Other important positions for activity and metabolism, as seen on the morphine molecule (Fig. 5.1), include the C-3 phenol group (the distance of this from the nitrogen affects activity) and the C-6 alcohol group. Potency may be increased by hydroxylation of the C-3 phenol; oxidation of C-6 (e.g. hydromorphone); double acetylation at C-3 and C-6 (e.g. diamorphine); hydroxylation of C-14 and reducing the double bond at C-7/8. Further additions at the C-3 OH group reduce activity. A short-chain alkyl substitution is found in mixed agonist-antagonists, hydroxylation or bromination of C-14 produces full antagonists and removal or substitution of the methyl group reduces agonist activity.
Pharmacokinetics and Physicochemical Properties
After prolonged infusion, significant sequestration in fat stores and other body tissues occurs for highly lipid-soluble opioids. This is reflected in the ‘context-sensitive t½’ i.e. the time taken for the plasma concentration to reduce by 50% after an infusion designed to maintain constant plasma concentrations has been stopped (see Chapter 1). The context-sensitive t½ is increased after prolonged infusion for most opioids apart from remifentanil. For example, the elimination t½ for fentanyl after bolus administration is 3–5 h, but increases to 7–12 h after prolonged infusion.

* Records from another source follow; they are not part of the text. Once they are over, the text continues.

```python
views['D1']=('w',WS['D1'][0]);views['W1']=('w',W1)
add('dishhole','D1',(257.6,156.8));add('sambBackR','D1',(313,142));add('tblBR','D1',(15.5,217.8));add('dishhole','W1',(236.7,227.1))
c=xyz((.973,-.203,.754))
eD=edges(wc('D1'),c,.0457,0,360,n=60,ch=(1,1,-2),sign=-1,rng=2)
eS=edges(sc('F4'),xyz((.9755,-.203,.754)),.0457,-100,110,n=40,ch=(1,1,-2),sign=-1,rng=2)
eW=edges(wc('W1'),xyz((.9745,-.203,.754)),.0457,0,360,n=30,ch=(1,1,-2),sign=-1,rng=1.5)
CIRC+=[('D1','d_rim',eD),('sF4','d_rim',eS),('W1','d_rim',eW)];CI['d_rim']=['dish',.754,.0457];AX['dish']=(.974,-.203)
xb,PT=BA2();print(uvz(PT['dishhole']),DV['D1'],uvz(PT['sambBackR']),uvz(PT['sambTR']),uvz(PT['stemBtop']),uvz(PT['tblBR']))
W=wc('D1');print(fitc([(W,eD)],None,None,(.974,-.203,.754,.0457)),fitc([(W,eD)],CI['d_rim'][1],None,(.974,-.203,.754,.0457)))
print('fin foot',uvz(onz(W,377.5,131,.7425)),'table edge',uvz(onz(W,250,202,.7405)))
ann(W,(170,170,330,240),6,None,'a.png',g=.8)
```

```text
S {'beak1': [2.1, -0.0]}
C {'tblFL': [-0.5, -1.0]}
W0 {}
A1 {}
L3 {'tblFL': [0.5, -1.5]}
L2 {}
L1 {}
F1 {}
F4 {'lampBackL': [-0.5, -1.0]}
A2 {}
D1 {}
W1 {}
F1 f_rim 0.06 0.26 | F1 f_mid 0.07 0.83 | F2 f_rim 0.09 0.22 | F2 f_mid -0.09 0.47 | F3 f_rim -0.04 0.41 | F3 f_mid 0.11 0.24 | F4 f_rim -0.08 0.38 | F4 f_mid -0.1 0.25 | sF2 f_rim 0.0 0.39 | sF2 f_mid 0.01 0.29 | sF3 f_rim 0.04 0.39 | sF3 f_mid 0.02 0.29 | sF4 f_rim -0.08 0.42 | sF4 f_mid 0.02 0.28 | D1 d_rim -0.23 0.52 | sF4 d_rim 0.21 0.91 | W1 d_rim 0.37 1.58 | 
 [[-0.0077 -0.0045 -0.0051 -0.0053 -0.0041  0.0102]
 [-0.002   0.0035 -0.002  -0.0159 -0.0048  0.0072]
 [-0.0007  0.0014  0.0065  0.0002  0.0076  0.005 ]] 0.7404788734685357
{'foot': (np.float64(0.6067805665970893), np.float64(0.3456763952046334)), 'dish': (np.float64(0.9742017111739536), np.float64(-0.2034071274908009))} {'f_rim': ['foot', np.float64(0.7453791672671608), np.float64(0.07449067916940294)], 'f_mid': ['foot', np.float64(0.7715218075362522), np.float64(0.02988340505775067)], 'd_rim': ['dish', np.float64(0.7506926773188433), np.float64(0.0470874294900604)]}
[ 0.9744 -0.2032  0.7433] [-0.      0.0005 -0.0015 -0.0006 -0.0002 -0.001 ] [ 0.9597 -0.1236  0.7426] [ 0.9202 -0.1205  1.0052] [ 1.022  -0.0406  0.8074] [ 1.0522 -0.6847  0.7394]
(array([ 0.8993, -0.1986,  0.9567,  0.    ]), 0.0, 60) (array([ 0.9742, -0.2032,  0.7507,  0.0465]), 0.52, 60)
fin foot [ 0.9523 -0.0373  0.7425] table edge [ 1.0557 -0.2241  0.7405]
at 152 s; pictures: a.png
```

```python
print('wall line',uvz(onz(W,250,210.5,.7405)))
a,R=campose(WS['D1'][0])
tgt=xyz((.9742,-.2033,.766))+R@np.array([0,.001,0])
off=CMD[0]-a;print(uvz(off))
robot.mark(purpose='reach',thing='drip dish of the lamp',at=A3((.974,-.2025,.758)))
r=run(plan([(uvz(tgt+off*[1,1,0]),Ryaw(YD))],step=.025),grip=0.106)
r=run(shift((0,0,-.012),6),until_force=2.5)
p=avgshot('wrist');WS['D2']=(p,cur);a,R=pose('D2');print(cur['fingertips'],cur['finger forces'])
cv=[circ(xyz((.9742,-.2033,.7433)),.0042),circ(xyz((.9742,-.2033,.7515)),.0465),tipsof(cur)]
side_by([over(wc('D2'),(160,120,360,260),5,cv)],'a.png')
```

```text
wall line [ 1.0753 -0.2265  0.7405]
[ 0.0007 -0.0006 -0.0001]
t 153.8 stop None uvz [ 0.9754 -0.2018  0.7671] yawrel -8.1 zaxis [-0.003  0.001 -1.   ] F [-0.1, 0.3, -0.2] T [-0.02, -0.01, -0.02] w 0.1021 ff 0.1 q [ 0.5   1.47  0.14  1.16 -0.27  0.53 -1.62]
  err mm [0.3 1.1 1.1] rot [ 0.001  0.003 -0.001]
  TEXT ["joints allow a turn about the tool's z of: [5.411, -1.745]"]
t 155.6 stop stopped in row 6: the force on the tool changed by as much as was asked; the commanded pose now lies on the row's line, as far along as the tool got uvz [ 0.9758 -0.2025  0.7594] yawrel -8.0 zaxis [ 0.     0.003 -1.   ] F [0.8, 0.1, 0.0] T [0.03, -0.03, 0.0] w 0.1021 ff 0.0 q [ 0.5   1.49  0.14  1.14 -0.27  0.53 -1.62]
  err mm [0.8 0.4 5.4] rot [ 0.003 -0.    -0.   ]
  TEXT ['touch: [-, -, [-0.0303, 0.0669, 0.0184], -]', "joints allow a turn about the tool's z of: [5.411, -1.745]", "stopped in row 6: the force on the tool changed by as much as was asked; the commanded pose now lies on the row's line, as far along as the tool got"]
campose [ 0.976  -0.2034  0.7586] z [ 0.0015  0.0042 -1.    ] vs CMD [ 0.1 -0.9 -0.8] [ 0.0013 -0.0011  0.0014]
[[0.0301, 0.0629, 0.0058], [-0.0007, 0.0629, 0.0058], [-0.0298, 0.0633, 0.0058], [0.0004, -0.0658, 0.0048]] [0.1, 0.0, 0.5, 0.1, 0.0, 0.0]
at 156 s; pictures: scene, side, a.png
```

Most opioid metabolism occurs in the liver (phase I and II reactions) with the hydrophilic metabolites predominantly excreted renally, although a small amount may be excreted in the bile or unchanged in the urine. As a result, hepatic blood flow is one of the major determinants of plasma clearance. Metabolism of individual drugs is shown in Table 5.3. Enterohepatic recirculation may occur when water-soluble metabolites excreted in the gut may be metabolized by gut flora to the parent opioid and then reabsorbed. Lipid-soluble opioids may diffuse into the stomach, become ionized because of the low pH and then be reabsorbed in the small intestine; this results in a secondary peak in plasma concentration.
TABLE 5.3
Metabolism and Excretion of Some Opioids
A summary of physicochemical and pharmacokinetic properties of some opioids is shown in Table 5.4. Metabolism (including production of active metabolites), distribution between different tissues and elimination all interact within individual subjects to produce clinically important actions at receptor sites.
Factors affecting pharmacokinetics include:
Age. Systemic dose is often calculated on body weight, although there is little evidence to support this in adult clinical practice. Age is often more important because of both pharmacokinetic and pharmacodynamic factors. Metabolism and volume of distribution are often reduced in the elderly, leading to increased free drug concentrations in the plasma. Hepatic blood flow may have declined by 40–50% by age 75 years, with reduced clearance of opioids. Increased CNS sensitivity to opioid effects is also found in the elderly.